As the new year is upon us and you are filing your taxes and reviewing your finances, are you looking at your will?
Have certain life events occurred this past year that revisions need to be made?
No one likes to think of the possibility of death, but a will is the only way to ensure your final wishes for your family and property are followed.
What is a will?
A will is a document that provides who is to receive your property at death, who will administer your estate, the appointment of trustees and guardians, if applicable, and other provisions.
A will is a gift you leave for your family or loved ones. It makes it easier for them to manage your estate.
What happens if I die without a will?
More than seven out of 10 Americans do not have a will in part because people assume lawyer services and fees are required, thus, making it expensive.
Without a will, property is distributed according to state laws or may be forfeited to the state entirely.
The state will decide what happens to your things (home, land, vehicles, furniture, and so on), your children, and your financial legacy (bank accounts, benefits of insurance policies, and so on).
In such a case, state laws called “intestate succession laws” govern who receives your property, regardless of what your wishes might have been.
A Court, not you, will decide who is to administer your estate.
Without a will this process could take years to iron out and court expenses that could negatively impact your family’s finances if they choose to fight for your things.
Simply put, make it easy for those you love.

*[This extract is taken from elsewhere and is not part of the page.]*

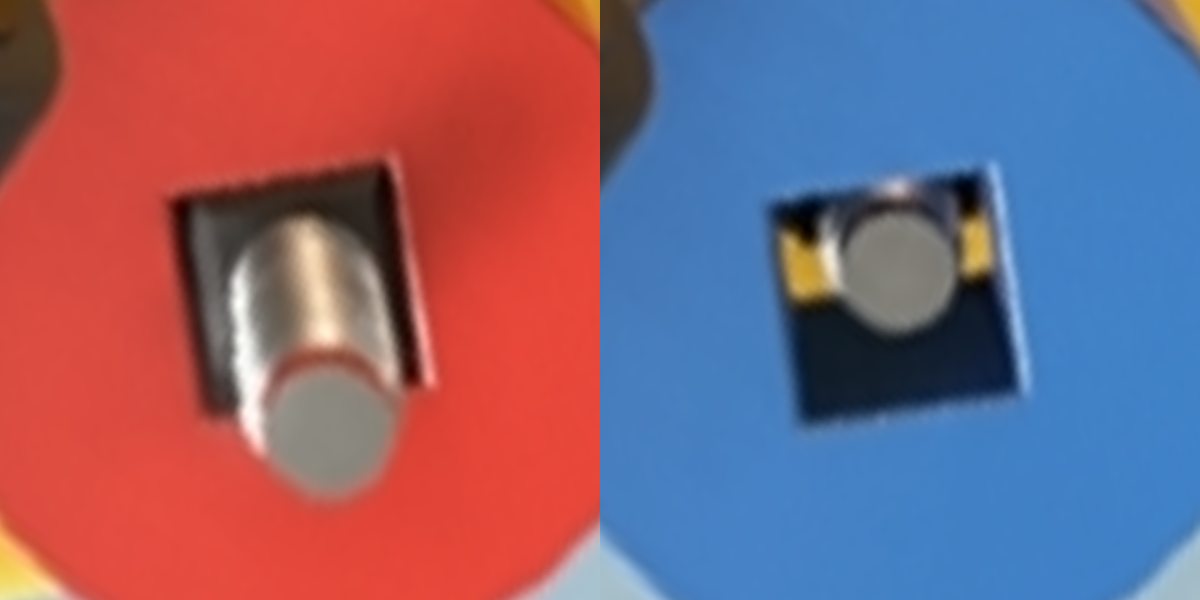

Get a will!
Considerations when completing a will
- Who is to become guardians for minor children and trustees of property left to them.
- Who is to receive your property when you die, including real estate, money, assets, and valuables like family heirlooms.

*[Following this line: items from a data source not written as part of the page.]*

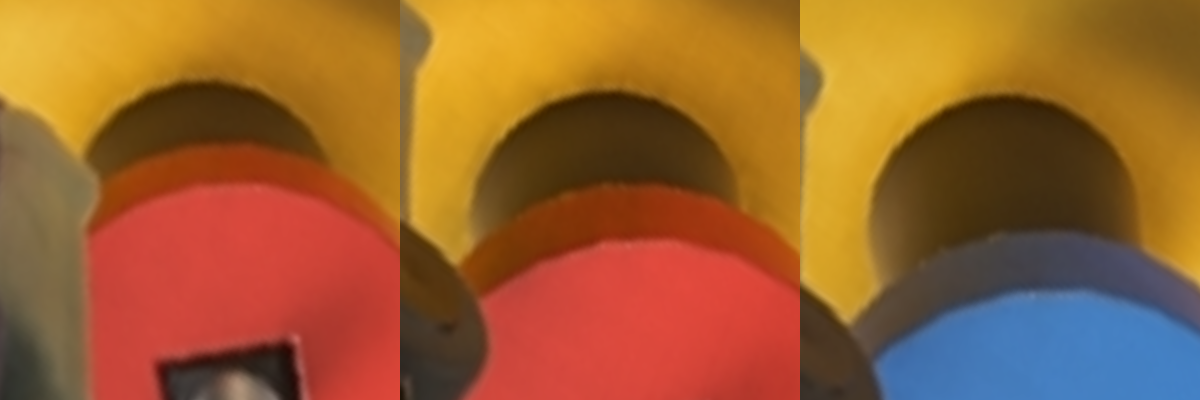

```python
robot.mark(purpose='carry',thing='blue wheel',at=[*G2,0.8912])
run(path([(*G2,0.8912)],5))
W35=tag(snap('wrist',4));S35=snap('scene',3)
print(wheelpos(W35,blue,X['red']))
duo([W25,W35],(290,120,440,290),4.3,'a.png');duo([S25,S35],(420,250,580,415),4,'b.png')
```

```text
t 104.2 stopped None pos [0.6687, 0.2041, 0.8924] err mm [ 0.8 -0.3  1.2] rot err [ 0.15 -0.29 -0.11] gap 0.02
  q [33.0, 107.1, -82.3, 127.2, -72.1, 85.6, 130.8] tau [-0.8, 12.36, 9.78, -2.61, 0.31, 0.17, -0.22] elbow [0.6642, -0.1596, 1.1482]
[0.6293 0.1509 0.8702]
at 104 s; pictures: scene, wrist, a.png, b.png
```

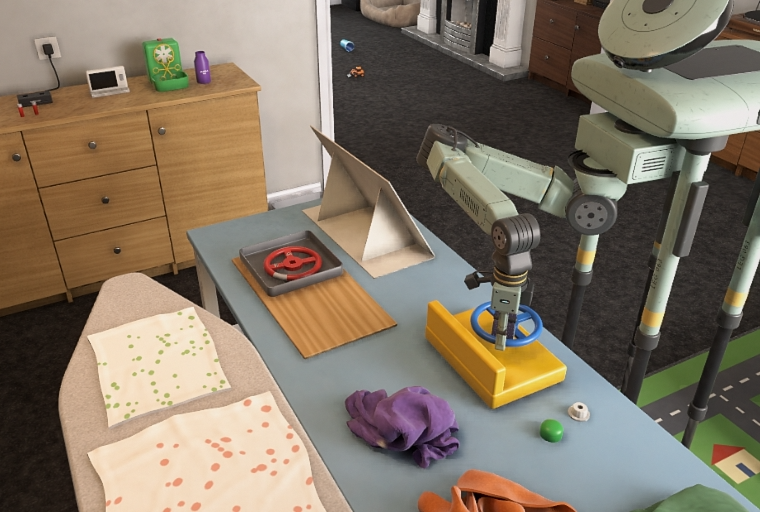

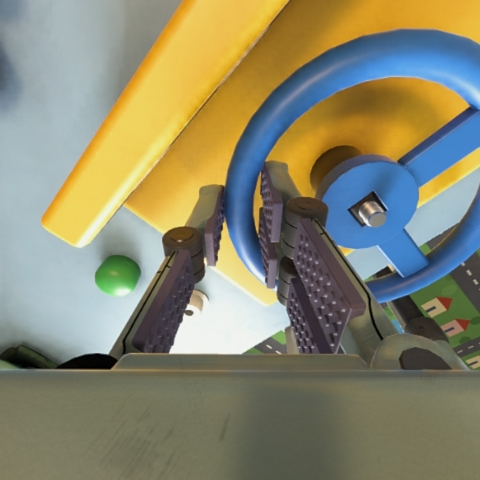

- An executor to supervise the distribution of your property according to your will’s directives, and to pay your remaining bills.
- Last remains and final wishes related to funeral & burial or cremation.

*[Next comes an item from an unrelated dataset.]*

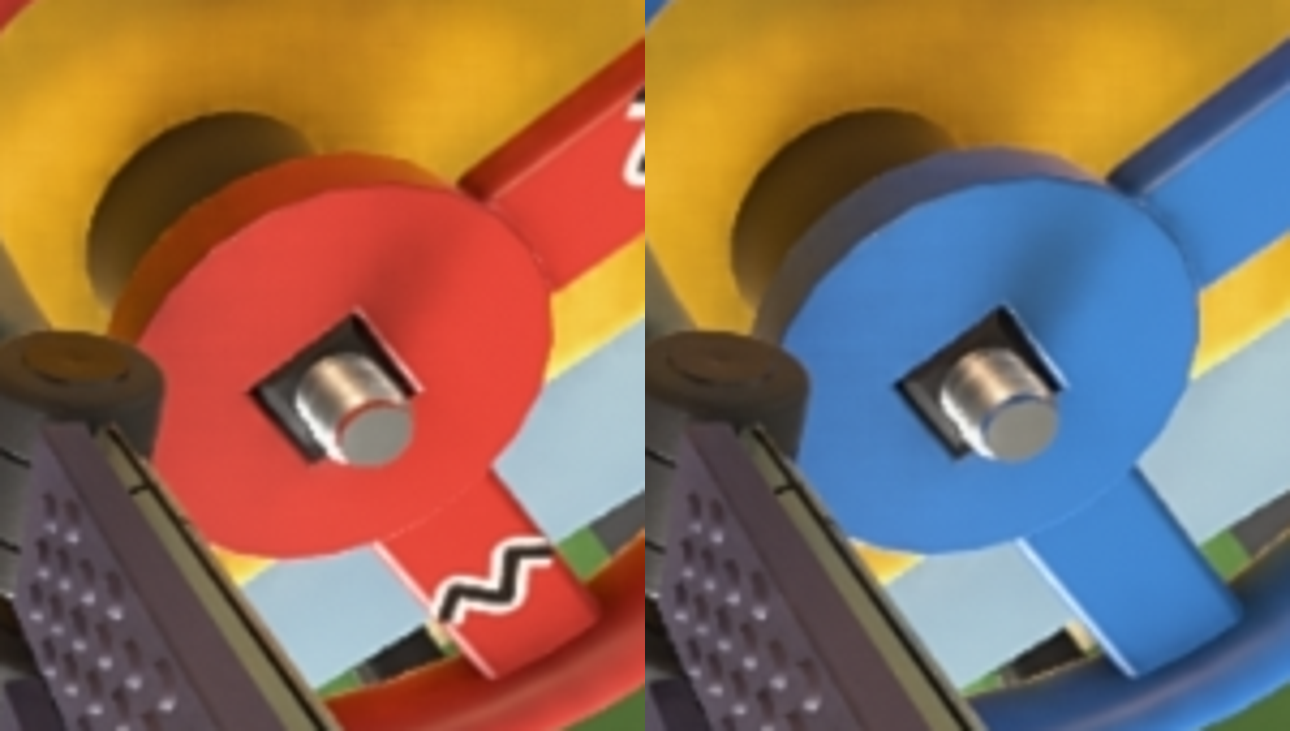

Reasons to change or update a will
- You marry or divorce
- Birth or adoption of child
- Death of a family member or beneficiary
- Changes in the Federal Estate Tax laws or State Tax laws
- Substantial change in the value of your estate
- Change in the nature of your property holdings
- A Guardian or Executor or Trustee moves away, dies, or is no longer willing or able to serve
- Your children are no longer minors, or are old enough to handle financial matters on their own
- You move to another state
- You wish to eliminate gifts to certain beneficiaries
How to get a will?
The most inexpensive and convenient way to obtain a will is by using a web-based legal document service.
Creating your will in 4 easy steps:
- Complete a short interview-based questionnaire (use a checklist to gather information).
- Save and preview your will.
- Download and print your will as a Word and/or PDF document.
- Notarize your will.
Readers are you ensuring your family and loved ones are being protected by having a will?